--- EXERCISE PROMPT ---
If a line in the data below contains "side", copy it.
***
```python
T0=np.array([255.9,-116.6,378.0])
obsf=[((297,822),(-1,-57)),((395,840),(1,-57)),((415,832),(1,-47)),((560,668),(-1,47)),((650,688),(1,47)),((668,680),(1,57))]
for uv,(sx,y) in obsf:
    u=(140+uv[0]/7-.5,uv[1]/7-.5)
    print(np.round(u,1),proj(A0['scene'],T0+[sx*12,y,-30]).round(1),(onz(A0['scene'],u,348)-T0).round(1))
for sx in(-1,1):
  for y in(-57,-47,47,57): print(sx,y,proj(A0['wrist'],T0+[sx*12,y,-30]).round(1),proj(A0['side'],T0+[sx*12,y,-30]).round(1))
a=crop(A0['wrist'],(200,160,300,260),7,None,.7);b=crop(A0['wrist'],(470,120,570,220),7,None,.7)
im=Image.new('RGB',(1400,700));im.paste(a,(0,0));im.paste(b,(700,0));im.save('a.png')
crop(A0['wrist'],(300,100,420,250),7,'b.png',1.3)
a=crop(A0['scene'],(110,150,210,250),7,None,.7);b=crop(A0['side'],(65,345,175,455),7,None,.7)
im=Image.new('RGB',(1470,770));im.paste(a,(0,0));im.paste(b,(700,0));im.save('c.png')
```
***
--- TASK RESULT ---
  for y in(-57,-47,47,57): print(sx,y,proj(A0['wrist'],T0+[sx*12,y,-30]).round(1),proj(A0['side'],T0+[sx*12,y,-30]).round(1))
a=crop(A0['scene'],(110,150,210,250),7,None,.7);b=crop(A0['side'],(65,345,175,455),7,None,.7)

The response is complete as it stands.